The 21st fall salon “The High Castle” is open at the Palace of Arts. Conventionally this artistic event comprises several exhibits, one of which is inevitably dedicated to the memory of an outstanding Lviv artist. This year it is an exposition of graphic works by Myron Yatsiv (1929-96) – an artist, teacher, associate professor of the Lviv Academy of Arts, designer of more than 50 books, who drafted military insignia and uniforms for the contemporary army, participated in drafting the designs of Ukrainian banknotes, worked in the genre of ex-libris, and brought up a whole constellation of artists.
Yatsiv’s surviving family have some of his work in possession. Other drawings are owned by many museums, in particular, the Andrei Sheptytsky Museum in Lviv. According to the artist’s son Roman Yatsiv – also an artist, scholar, vice rector of the Lviv Academy of Arts and, by the by, The Day’s author and expert – soon another part of his father’s heritage will be handed over to the National Museum in Lviv.

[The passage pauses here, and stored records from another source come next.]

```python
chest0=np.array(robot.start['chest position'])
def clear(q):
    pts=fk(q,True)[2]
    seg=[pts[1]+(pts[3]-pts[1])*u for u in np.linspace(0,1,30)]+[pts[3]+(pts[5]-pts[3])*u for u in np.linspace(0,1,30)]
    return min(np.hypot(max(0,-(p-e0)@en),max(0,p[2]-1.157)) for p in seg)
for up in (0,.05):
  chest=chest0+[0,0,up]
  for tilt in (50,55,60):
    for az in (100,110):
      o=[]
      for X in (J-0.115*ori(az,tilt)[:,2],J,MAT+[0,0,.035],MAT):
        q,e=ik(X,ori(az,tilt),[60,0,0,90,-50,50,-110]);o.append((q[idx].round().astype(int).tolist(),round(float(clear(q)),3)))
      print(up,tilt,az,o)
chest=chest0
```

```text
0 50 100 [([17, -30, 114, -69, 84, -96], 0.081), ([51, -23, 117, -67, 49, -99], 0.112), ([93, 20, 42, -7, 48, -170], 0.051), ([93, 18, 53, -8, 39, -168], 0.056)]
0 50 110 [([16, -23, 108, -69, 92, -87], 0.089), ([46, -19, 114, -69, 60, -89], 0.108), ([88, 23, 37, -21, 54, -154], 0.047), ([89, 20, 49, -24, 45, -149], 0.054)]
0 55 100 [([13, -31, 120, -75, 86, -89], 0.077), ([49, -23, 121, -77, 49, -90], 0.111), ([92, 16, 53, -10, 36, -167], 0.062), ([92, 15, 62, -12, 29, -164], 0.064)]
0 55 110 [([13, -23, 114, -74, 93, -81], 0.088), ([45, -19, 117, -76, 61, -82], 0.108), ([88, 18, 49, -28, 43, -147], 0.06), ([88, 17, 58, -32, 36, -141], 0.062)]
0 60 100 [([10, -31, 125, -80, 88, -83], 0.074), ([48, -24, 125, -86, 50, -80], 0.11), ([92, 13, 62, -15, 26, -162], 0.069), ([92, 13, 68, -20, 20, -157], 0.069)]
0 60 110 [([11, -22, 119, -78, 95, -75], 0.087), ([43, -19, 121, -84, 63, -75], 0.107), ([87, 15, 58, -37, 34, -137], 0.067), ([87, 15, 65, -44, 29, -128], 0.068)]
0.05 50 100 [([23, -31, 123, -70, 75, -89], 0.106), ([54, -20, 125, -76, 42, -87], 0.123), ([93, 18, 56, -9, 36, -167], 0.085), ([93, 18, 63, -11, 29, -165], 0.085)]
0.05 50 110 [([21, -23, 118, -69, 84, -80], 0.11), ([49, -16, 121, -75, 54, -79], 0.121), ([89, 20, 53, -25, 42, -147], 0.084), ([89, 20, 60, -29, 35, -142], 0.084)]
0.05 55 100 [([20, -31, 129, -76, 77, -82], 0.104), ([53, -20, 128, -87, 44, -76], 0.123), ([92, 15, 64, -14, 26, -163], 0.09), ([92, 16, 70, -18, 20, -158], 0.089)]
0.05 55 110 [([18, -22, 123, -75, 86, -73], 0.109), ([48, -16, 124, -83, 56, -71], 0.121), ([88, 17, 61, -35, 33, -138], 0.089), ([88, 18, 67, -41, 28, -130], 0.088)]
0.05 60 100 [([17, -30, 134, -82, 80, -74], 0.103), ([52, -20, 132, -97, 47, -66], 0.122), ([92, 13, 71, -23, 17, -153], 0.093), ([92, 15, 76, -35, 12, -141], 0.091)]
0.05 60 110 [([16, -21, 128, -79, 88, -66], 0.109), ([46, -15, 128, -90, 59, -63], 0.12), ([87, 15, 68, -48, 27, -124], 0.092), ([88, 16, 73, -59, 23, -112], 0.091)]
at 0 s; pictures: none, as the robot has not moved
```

“This exhibit emphasizes the national in art. This is important not only in what concerns commemorating my father; it matters a lot, given our current circumstances. Also this exposition is important because my father, being a priest’s son, was forced to conceal a lot of things. He was awarded no titles or decorations. He even was not member of the Union of Artists. In other words, he had no access to exhibits where he could have shown his historical cycles. My father’s works often ended up in the drawer,” shares Roman Yatsiv.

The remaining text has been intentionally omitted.